A principios de 2022, el Ajuntament de Barcelona y la Generalitat realojaron las Casas Baratas del Bon Pastor de Barcelona. Casi una cincuentena de familias empezaron a vivir en viviendas públicas en edificios que formaban parte del proceso de remodelación de este barrio del distrito de Sant Andreu.
Meses antes, alumnos de primaria del Institut-Escola El Til·ler, especializada en música, creaban La Rumba del Bon Pastor, una iniciativa comunitaria impulsada por la Associació Artixoc y la Cooperativa La Fàbric@, con el apoyo del músico Oriol Luna y del ICUB, con el objetivo de que los niños conocieran el pasado y presente del barrio. De hecho, en su momento el proyecto tocó de cerca a algunos de aquellos alumnos, ya que había quienes vivían en las Casas Baratas con sus familias.

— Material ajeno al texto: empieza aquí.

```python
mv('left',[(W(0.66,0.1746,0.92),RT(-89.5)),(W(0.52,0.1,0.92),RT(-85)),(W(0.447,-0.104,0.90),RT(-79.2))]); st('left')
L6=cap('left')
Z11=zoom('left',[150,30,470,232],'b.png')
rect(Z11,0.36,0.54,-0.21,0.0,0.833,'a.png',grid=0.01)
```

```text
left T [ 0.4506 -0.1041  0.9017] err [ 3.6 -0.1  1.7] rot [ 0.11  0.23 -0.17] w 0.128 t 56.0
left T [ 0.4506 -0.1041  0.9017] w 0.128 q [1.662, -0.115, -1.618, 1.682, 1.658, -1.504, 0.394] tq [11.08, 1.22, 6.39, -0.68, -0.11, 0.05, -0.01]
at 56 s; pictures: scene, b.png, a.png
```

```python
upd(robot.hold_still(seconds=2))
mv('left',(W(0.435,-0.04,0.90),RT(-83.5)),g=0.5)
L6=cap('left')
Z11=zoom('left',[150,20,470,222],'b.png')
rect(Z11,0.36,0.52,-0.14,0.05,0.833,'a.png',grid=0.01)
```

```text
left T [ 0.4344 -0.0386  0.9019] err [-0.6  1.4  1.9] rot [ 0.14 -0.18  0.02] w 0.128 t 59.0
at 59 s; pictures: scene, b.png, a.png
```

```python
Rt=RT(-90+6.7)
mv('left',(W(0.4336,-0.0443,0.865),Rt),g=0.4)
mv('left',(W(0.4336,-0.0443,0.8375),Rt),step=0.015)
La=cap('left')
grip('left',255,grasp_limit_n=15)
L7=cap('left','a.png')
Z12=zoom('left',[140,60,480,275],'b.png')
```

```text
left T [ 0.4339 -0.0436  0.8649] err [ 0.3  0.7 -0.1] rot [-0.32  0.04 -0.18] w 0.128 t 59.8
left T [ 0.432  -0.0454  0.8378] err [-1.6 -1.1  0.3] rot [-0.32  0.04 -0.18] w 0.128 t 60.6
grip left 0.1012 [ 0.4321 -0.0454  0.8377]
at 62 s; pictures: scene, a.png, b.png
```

Pasados cuatro años, La Rumba del Bon Pastor ahora vuelve transformada en el marco de la edición de este año de Calidoscopi, un programa cultural del distrito de Sant Andreu. Mañana, martes 2 de junio, en el Centre Cívic Bon Pastor a las 17 h, el proyecto se presenta en formato de espectáculo en vivo. El directo será también la materia prima para el nuevo videoclip que Jep Jorba, creador audiovisual especializado en cultura y storytelling, grabará durante la actuación.
“Las casas parecían una lata de sardinas, no tienen terraza ni balcón. Y salíamos a la plaza con las sillas para comer la butifarra y el turrón. Ciertamente, parecían pequeñas, pero dentro cabía todo el mundo”, cantaban en 2022 desde las antiguas Casas Baratas aquellos alumnos que ahora están en la ESO.
Aquellos niños ahora son adolescentes y en los últimos meses han incorporado reggaeton, bases electrónicas e instrumentación en directo a la pieza original acompañados de Francesc Llull Pons, profesor de música del Institut-Escola El Til·ler, y Tuna Pase, compositora, improvisadora y etnomusicóloga nacida en Estambul y establecida en Barcelona.
El proyecto ha revivido gracias a la colaboración que el Institut-Escola ha hecho con el Centre Cívic Bon Pastor. “Queríamos vincular proyectos de la escuela con el barrio y propuse recuperar aquella rumba”, detalla Pons. El proyecto se incorporó al programa Calidoscopi de este 2026 y, enseguida, alumnos y profesores se pusieron manos a la obra. Oriol Luna, creador de la rumba original, ha compartido los acordes de la pieza y, por un lado, el profesor de música del centro ha adaptado la canción para que los alumnos la toquen con guitarra, bajo, teclado y batucada, y por el otro, Tuna Pase se ha dedicado a la parte del reggaeton y las bases electrónicas.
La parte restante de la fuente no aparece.